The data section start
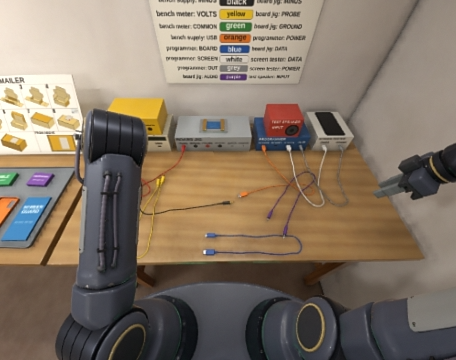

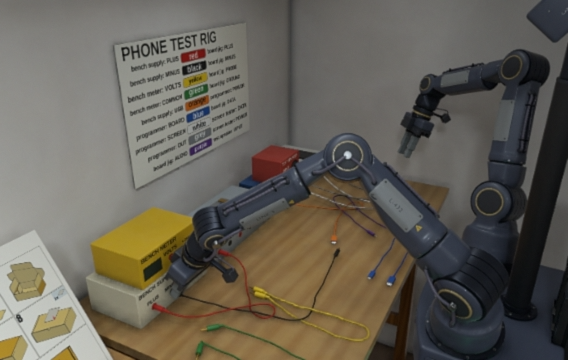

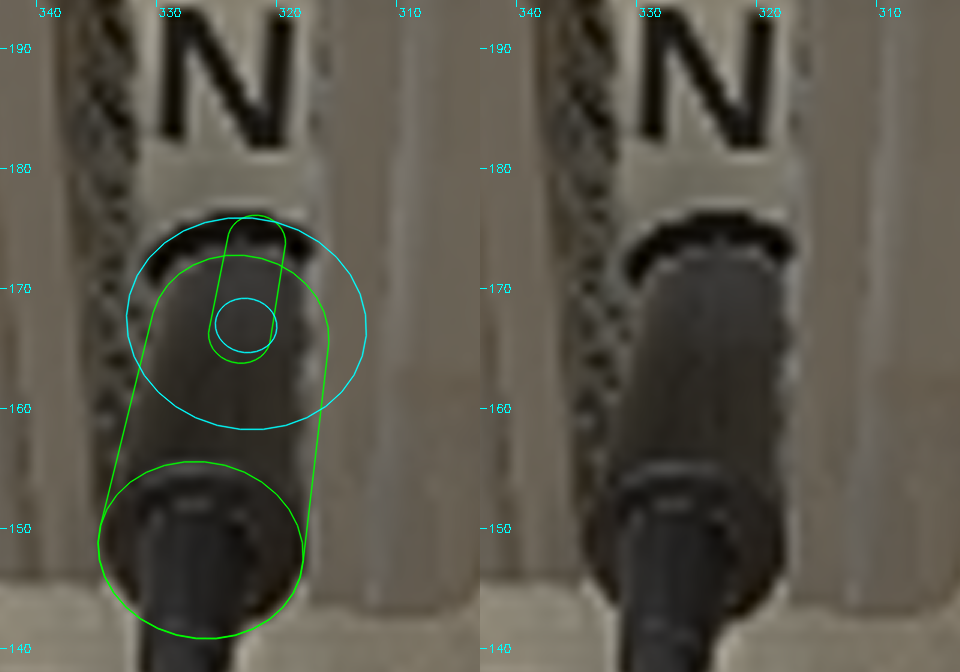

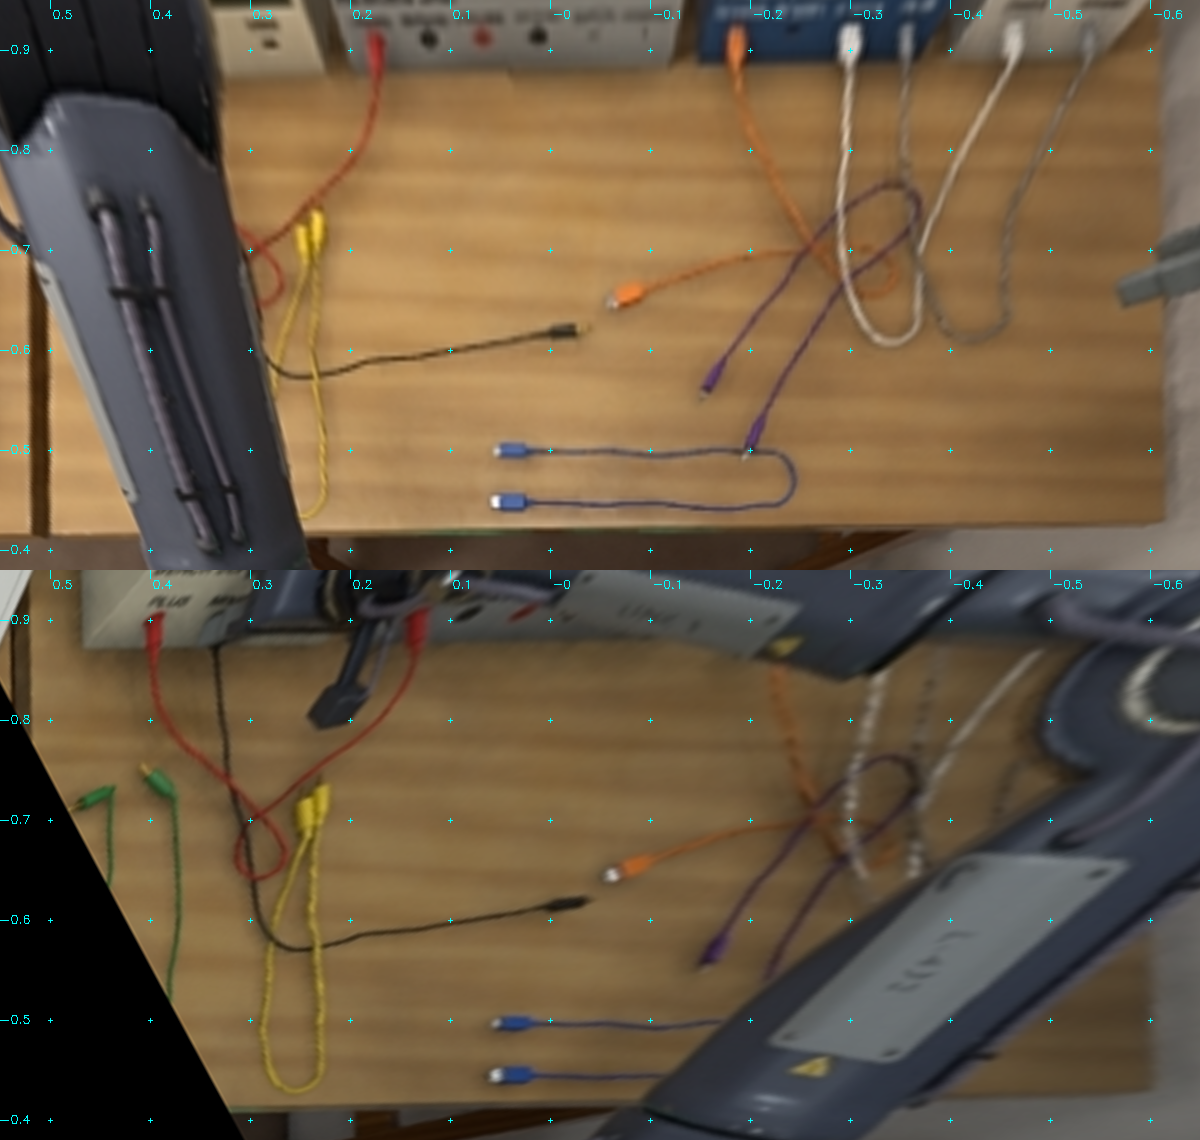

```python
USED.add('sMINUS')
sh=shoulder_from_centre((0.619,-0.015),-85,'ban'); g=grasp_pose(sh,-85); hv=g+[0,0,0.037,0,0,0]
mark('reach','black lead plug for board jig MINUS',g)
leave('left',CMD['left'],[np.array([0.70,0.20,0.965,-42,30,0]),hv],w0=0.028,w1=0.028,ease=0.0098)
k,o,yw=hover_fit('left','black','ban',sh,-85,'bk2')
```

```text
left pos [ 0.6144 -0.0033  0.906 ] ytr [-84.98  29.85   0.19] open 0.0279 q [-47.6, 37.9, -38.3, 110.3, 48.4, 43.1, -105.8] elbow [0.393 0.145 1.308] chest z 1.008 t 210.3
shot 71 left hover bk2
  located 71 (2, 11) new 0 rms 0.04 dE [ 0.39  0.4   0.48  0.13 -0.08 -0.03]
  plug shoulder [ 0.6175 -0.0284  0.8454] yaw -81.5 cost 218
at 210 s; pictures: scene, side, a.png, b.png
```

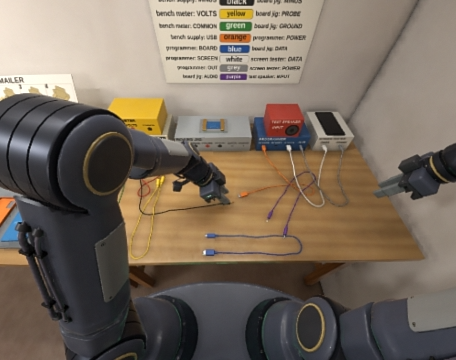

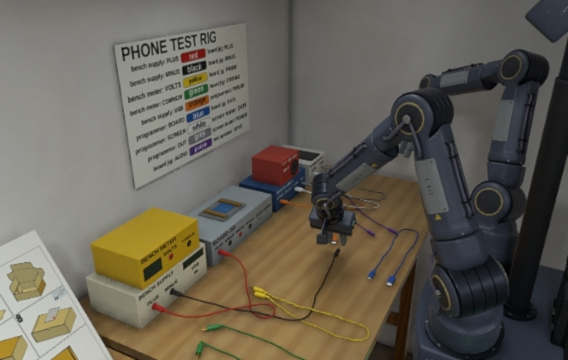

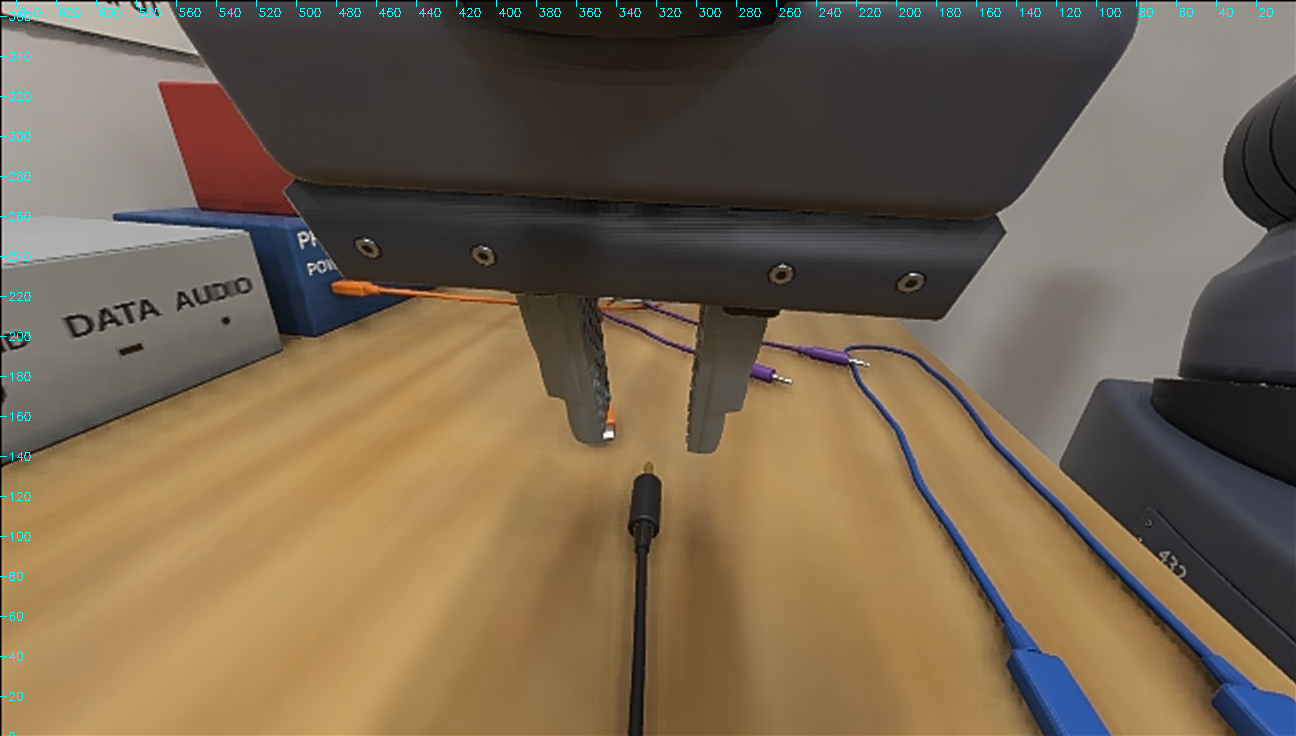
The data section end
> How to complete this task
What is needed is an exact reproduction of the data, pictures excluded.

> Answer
```python
USED.add('sMINUS')
sh=shoulder_from_centre((0.619,-0.015),-85,'ban'); g=grasp_pose(sh,-85); hv=g+[0,0,0.037,0,0,0]
mark('reach','black lead plug for board jig MINUS',g)
leave('left',CMD['left'],[np.array([0.70,0.20,0.965,-42,30,0]),hv],w0=0.028,w1=0.028,ease=0.0098)
k,o,yw=hover_fit('left','black','ban',sh,-85,'bk2')
```

```text
left pos [ 0.6144 -0.0033  0.906 ] ytr [-84.98  29.85   0.19] open 0.0279 q [-47.6, 37.9, -38.3, 110.3, 48.4, 43.1, -105.8] elbow [0.393 0.145 1.308] chest z 1.008 t 210.3
shot 71 left hover bk2
  located 71 (2, 11) new 0 rms 0.04 dE [ 0.39  0.4   0.48  0.13 -0.08 -0.03]
  plug shoulder [ 0.6175 -0.0284  0.8454] yaw -81.5 cost 218
at 210 s; pictures: scene, side, a.png, b.png
```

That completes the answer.